Carbon Capture and Storage (CCS) is a technology that can capture up to 90% of the carbon dioxide (CO2) emissions produced from the use of fossil fuels in electricity generation and industrial processes, preventing the carbon dioxide from entering the atmosphere. It is one of the carbon abatement technologies that can be used in a ‘carbon-negative’ mode – actually taking carbon dioxide out of the atmosphere.
So far, the materials and processes involved have been associated with significant adverse side effects and high costs. But now, new research from Chalmers University of Technology and Stockholm University in Sweden has demonstrated the possibility of a sustainable, low-cost alternative with excellent, selective carbon dioxide-capturing properties.
Scientists have devised a new material to capture carbon dioxide. Their new material is a bio-based hybrid foam- composed of a high amount of CO2-adsorbing ‘zeolites’ – microporous aluminosilicates. The porous, open structure of the material gives it a great ability to absorb carbon dioxide.
Zeolites can potentially capture carbon-dioxide. Scientists combined zeolites with gelatine and cellulose to make the material, durable, lightweight, stable material with high reusability.
Walter Rosas Arbelaez, a Ph.D. student at Chalmers’ Department of Chemistry and Chemical Engineering and one of the researchers behind the study, said, “Together, this makes a durable, lightweight, stable material with high reusability. Our research has shown that the cellulose does not interfere with the zeolites’ ability to absorb carbon dioxide. The cellulose and zeolites together, therefore, create an environmentally friendly, affordable material.”
Professor Anders Palmqvist, a research leader for the study at Chalmers, said, “This research fits well with the ongoing developments within CCS and CCU (Carbon Capture and Utilisation) technology, as a sustainable alternative with great potential. In addition to bio-based materials being more environmentally friendly, the material is a solid – once the carbon dioxide has been captured, it is, therefore, easier and more efficient to separate it than from the liquid amine solutions.”

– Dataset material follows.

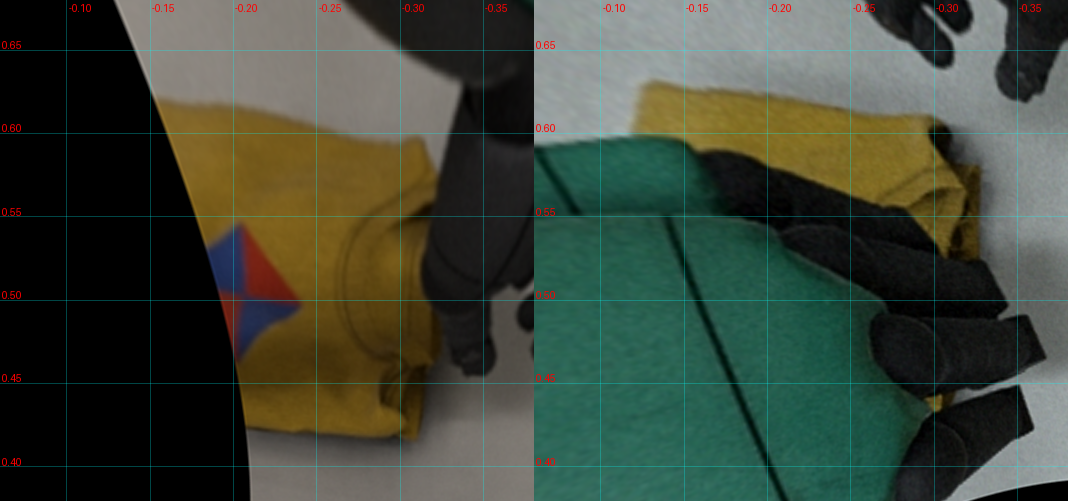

Walter Rosas Arbelaez said, “What surprised us most was that it was possible to fill the foam with such a high proportion of zeolites. When we reached 90% by weight, we realized that we had achieved something exceptional. We see our results as a fascinating piece of the puzzle in the search for a solution to the complex challenge of being able to reduce the amount of carbon dioxide in the Earth’s atmosphere quickly enough to meet climate goals.”
The study is published in the journal ACS Applied Materials & Interfaces.